Leptodactylus pustulatus
- Conservation status: Least Concern (IUCN 3.1)

Scientific classification
- Kingdom: Animalia
- Phylum: Chordata
- Class: Amphibia
- Order: Anura
- Family: Leptodactylidae
- Genus: Leptodactylus
- Species: L. pustulatus
- Binomial name: Leptodactylus pustulatus (Peters, 1870)

= Leptodactylus pustulatus =

- Authority: (Peters, 1870)
- Conservation status: LC

Species of frog

Leptodactylus pustulatus is a species of frog in the family Leptodactylidae. It is endemic to Brazil.

==Habitat==
It is found in the Amazonia, Caatinga, and Cerrado biomes, in ponds, rivers, and gallery forest. It has also been found in pastureland, rural gardens, urban areas, and ponds in the states of Goiás, Mato Grosso, Tocantins, Ceará and Maranhão. It has been observed between 400 and 1000 m above sea level. It has shown some tolerance to habitat disturbance. Much of its habitat consists of seasonally flooded areas in the Araguaia, Tocantins, Xingu and Parnaíba river systems.

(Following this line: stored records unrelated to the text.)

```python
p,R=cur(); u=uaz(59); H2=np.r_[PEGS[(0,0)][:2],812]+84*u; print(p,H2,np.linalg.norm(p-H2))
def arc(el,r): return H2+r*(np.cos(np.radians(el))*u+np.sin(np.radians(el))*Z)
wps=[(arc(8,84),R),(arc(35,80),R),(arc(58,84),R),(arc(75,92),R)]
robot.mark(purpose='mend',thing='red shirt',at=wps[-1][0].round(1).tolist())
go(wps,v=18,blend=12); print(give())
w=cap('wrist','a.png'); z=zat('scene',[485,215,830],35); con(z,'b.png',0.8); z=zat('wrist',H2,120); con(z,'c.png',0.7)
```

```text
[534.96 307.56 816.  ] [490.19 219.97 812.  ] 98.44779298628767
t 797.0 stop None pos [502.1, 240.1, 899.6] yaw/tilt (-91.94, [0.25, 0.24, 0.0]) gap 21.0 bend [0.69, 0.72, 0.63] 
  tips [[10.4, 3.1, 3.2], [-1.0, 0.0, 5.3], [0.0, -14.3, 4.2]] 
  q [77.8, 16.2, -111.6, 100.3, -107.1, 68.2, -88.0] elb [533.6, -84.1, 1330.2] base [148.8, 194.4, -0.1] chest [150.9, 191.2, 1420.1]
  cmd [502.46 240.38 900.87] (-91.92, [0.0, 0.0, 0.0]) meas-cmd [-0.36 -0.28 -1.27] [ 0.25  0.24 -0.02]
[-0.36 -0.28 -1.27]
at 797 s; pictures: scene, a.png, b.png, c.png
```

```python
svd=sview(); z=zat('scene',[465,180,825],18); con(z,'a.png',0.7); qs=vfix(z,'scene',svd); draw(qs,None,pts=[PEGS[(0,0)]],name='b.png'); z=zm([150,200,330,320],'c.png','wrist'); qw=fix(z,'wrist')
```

Scientists have reported the frog in many protected places: APA da Serra de Baturite, APA de Upaon-Acu/Miritiba/Alto Preguicas, APA Lago de Palmas, APA Lago de Santa Isabel, APA Serra da Ibiapaba, and RESEX Lago do Cedro.

==Reproduction==
The female frog seems to provide some level of parental care for the tadpoles by carrying them to water.

==Description==
The adult Leptodactylus pustulatus is about 5 cm long. It can easily be distinguished from other members of its genus by its distinctive ventral colouration which consists of large, red to yellow spots on a dark-coloured background. Its calls, which are heard at night, are also distinctive; the male's advertisement call consists of two notes, repeated at a rate of about twenty-six calls per minute and other males respond to these in a similarly characteristic fashion.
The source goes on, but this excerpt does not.